4. The Raven and the Swan 
Jeremiah 13:23 "Can the Ethiopian change his skin, or the leopard his spots? then may ye also do good, that are accustomed to do evil." 
5. The Two Pots 
Douay-Rheims: Ecclesiasticus 13:3 "What agreement shall the earthen pot have with the kettle? for if they knock one against the other, it shall be broken."
6. Wolf in Sheep's Clothing 
Matthew 7:15 "Beware of false prophets, which come to you in sheep's clothing, but inwardly they are ravening wolves."
7. The Quack Frog 
Luke 4:23 "And he [Jesus] said unto them… Physician, heal thyself."
8. The Fisherman and His Pipe 
Luke 7:32 "They are like unto children sitting in the marketplace, and calling one to another, and saying, We have piped unto you, and ye have not danced; we have mourned to you, and ye have not wept."

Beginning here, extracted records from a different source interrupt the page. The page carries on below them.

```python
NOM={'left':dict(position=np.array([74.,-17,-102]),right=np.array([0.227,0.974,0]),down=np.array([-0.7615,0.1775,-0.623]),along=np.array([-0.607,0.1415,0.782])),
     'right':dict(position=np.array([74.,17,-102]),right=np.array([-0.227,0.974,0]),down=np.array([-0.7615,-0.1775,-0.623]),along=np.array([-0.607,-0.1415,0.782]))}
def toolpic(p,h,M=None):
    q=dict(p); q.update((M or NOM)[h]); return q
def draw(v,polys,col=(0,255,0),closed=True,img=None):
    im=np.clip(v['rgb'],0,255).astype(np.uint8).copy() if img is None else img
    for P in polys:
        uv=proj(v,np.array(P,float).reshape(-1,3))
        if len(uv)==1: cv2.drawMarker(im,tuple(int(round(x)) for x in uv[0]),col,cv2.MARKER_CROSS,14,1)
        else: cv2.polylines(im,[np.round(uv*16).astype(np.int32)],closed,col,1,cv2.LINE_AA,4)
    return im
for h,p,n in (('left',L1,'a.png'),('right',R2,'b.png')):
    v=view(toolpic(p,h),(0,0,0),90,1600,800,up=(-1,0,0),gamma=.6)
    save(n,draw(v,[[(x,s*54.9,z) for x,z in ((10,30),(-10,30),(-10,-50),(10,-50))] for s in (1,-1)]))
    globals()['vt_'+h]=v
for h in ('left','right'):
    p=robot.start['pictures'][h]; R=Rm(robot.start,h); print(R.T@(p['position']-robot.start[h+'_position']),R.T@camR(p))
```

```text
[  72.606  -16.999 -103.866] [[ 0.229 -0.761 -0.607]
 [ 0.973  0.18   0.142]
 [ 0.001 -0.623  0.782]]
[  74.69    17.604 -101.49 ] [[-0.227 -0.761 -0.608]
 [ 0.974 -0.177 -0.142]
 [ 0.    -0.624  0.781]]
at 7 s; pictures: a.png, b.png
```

It is so interesting that Christ Jesus adapted The Fisherman and His Pipe.
Luk 7:29 And all the people that heard him, and the publicans, justified God, being baptized with the baptism of John.
Luk 7:30 But the Pharisees and lawyers rejected the counsel of God against themselves, being not baptized of him.
Luk 7:31 And the Lord said, Whereunto then shall I liken the men of this generation? and to what are they like?
Luk 7:32 They are like unto children sitting in the marketplace, and calling one to another, and saying, We have piped unto you, and ye have not danced; we have mourned to you, and ye have not wept.
Luk 7:33 For John the Baptist came neither eating bread nor drinking wine; and ye say, He hath a devil.
Luk 7:34 The Son of man is come eating and drinking; and ye say, Behold a gluttonous man, and a winebibber, a friend of publicans and sinners!
However the original story regrading The Fisherman and His Pipe is as follows:
There was once a fisherman who saw some fish in the sea and played on his pipe, expecting them to come out onto the land. When his hopes proved false, he took a net and used it instead, and in this way he was able to haul in a huge catch of fish. As the fish were all leaping about, the fisherman remarked, 'I say, enough of your dancing, since you refused to dance when I played my pipe for you before!'

It is a little hard to find relevance between Aesop's story and Christ's saying.  But, even if fish or people didn't act as expected by God, God would take a decisive step to realize what He has expected.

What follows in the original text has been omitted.